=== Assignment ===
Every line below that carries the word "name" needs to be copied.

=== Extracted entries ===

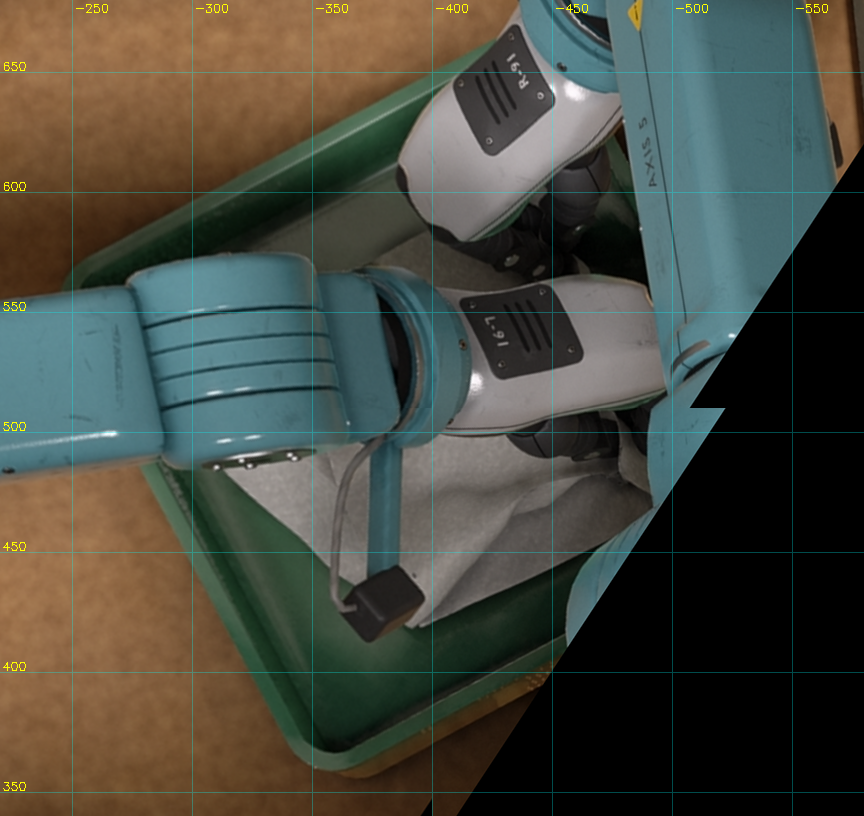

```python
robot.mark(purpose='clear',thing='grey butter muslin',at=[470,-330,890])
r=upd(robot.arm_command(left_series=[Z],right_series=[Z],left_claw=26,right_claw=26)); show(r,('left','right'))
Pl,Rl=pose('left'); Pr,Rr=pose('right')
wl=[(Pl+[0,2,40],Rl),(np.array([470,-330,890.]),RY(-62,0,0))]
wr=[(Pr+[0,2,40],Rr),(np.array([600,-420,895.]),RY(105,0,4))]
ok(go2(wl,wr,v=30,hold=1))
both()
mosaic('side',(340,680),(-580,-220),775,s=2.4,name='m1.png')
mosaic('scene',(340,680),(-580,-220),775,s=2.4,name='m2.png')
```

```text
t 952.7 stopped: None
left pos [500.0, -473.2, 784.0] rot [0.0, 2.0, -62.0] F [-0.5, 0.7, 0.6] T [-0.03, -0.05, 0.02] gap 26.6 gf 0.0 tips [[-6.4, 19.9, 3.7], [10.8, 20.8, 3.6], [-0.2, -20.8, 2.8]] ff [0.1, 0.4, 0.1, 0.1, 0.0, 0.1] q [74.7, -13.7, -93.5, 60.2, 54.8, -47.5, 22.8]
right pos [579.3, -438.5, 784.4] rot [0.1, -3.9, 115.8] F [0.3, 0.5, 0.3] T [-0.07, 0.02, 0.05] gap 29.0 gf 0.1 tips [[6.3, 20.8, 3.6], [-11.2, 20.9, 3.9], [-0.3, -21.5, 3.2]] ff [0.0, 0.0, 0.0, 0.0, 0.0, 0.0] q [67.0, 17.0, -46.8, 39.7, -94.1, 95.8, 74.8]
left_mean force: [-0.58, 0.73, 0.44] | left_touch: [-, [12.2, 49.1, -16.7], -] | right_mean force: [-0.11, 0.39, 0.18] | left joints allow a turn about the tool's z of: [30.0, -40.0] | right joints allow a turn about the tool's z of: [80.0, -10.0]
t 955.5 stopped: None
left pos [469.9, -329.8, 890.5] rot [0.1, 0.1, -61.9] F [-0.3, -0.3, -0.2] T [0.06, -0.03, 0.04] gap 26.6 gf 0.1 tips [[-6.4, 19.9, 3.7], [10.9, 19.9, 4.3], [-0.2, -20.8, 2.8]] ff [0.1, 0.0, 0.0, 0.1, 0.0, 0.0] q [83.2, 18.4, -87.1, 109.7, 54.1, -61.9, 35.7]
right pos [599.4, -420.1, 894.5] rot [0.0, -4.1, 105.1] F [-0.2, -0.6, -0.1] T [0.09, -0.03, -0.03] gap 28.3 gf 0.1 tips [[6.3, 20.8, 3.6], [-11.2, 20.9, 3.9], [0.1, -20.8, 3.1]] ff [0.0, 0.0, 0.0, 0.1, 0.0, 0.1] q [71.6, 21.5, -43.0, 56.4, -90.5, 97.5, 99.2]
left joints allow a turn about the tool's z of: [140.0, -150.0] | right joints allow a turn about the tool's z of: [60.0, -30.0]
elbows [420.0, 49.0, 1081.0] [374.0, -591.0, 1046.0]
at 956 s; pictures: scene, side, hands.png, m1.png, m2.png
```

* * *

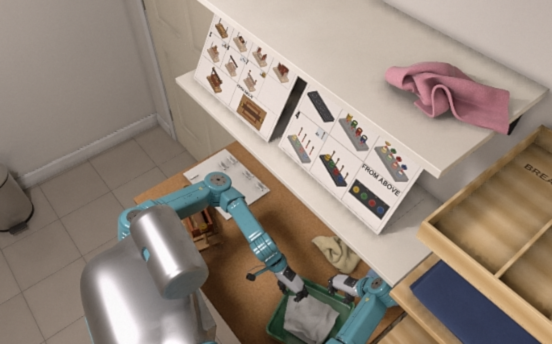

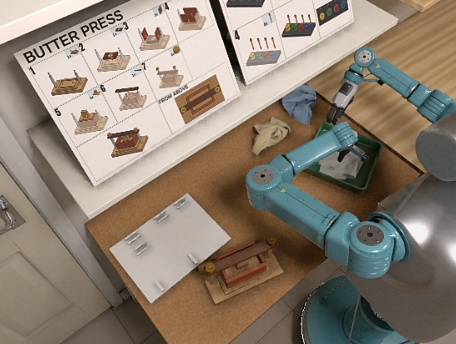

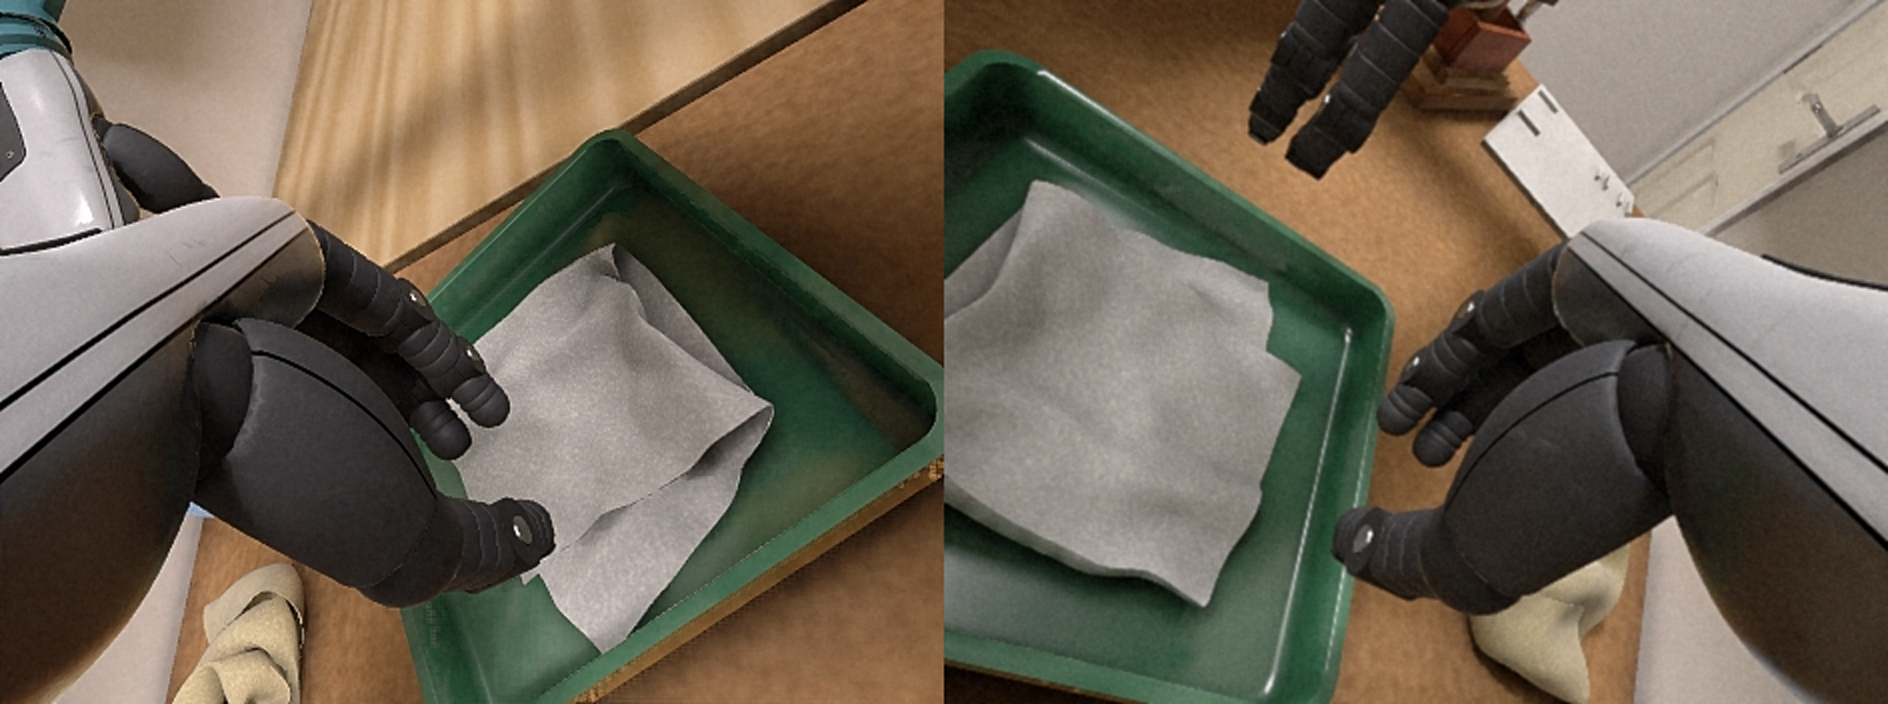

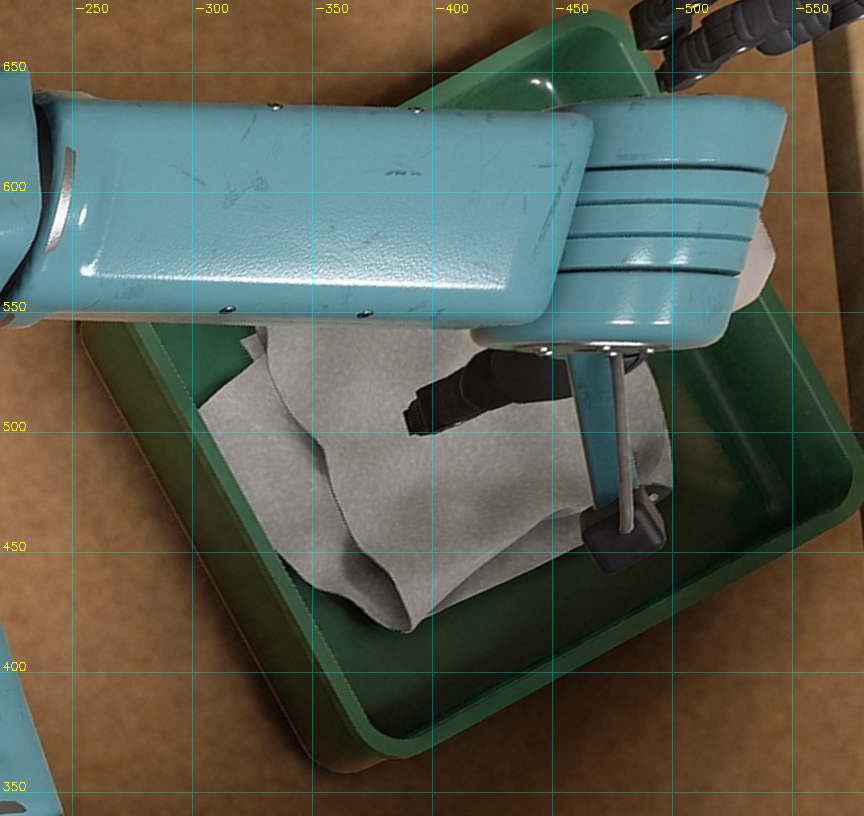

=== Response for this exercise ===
mosaic('side',(340,680),(-580,-220),775,s=2.4,name='m1.png')
mosaic('scene',(340,680),(-580,-220),775,s=2.4,name='m2.png')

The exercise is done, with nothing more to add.